I find this material so painful that I realize I am avoiding my review copy in favor of gentler reads, and then I know I have to step it up. This is too important; there’s been too much rug-sweeping in this nation already, and we won’t change if we don’t recognize the reality in which we live. I resolve to read one chapter a day. One chapter, and then I can move to more congenial literature. By the time I reach the end notes, I feel as if I have witnessed a natural disaster, a typhoon perhaps, or an immense, life-ruining earthquake. I’ve never run from books about race in the United States, but having the truth condensed and presented as it is here has to change the way we think. African-American readers likely won’t be much surprised, and many may feel vindicated in the resentments that have built over the years. But I cannot imagine anyone reading this book and then forgetting what’s in it.

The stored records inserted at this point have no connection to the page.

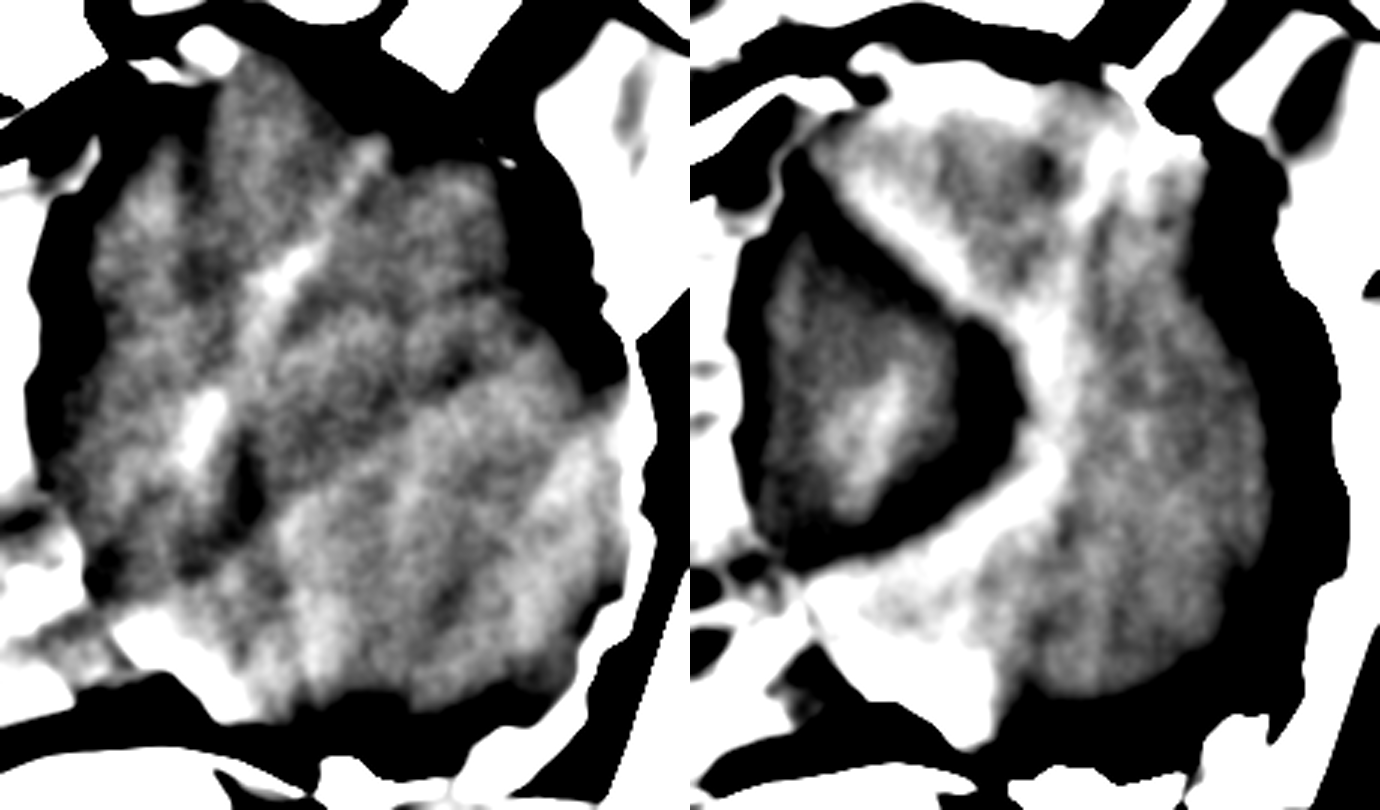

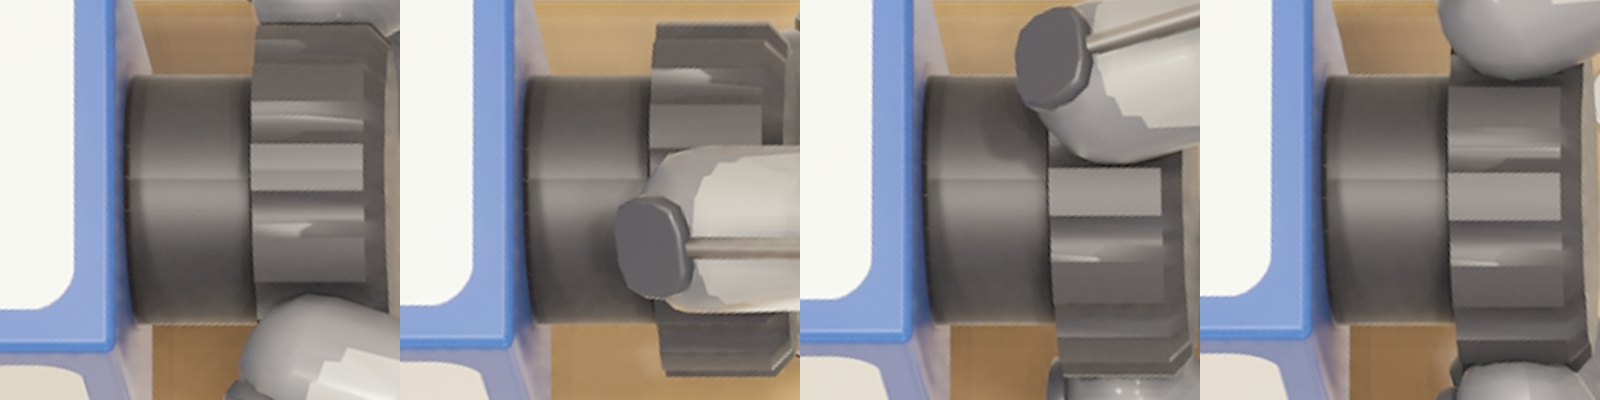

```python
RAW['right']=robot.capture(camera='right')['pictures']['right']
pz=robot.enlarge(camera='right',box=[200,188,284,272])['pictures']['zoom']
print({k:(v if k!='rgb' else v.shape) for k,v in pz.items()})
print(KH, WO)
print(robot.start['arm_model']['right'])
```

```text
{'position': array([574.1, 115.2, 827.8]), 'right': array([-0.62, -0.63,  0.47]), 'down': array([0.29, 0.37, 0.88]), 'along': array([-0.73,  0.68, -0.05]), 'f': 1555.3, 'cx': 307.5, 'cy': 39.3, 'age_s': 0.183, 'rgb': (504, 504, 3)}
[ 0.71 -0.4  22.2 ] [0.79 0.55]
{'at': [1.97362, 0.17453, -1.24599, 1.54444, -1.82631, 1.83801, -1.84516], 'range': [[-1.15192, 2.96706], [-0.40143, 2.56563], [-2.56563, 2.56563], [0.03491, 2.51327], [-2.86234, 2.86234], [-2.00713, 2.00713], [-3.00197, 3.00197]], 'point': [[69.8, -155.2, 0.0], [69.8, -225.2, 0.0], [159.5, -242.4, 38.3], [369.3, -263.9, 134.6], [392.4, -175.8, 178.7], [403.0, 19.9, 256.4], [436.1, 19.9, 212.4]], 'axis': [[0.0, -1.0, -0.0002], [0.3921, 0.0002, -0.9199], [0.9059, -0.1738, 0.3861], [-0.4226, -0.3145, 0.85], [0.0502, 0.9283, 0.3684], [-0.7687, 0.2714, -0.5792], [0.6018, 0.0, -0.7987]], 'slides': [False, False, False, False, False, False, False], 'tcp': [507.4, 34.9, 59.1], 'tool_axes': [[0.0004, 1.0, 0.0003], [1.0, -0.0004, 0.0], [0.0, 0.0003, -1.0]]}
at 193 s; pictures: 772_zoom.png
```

Black lives matter, my friends. They matter just as much as anyone else’s. If you are more concerned about broken windows than about generation after generation of Americans whose potential has been stunted and whose contributions have been minimized, then you need this book. If you know that what’s been happening to men and women of color in the USA is dead wrong but you have difficulty forming cogent arguments when you talk with others, you need this book. If you speak and read English and you have a pulse, you need this book. What more does it take?  Information is the root of social change. Here it is.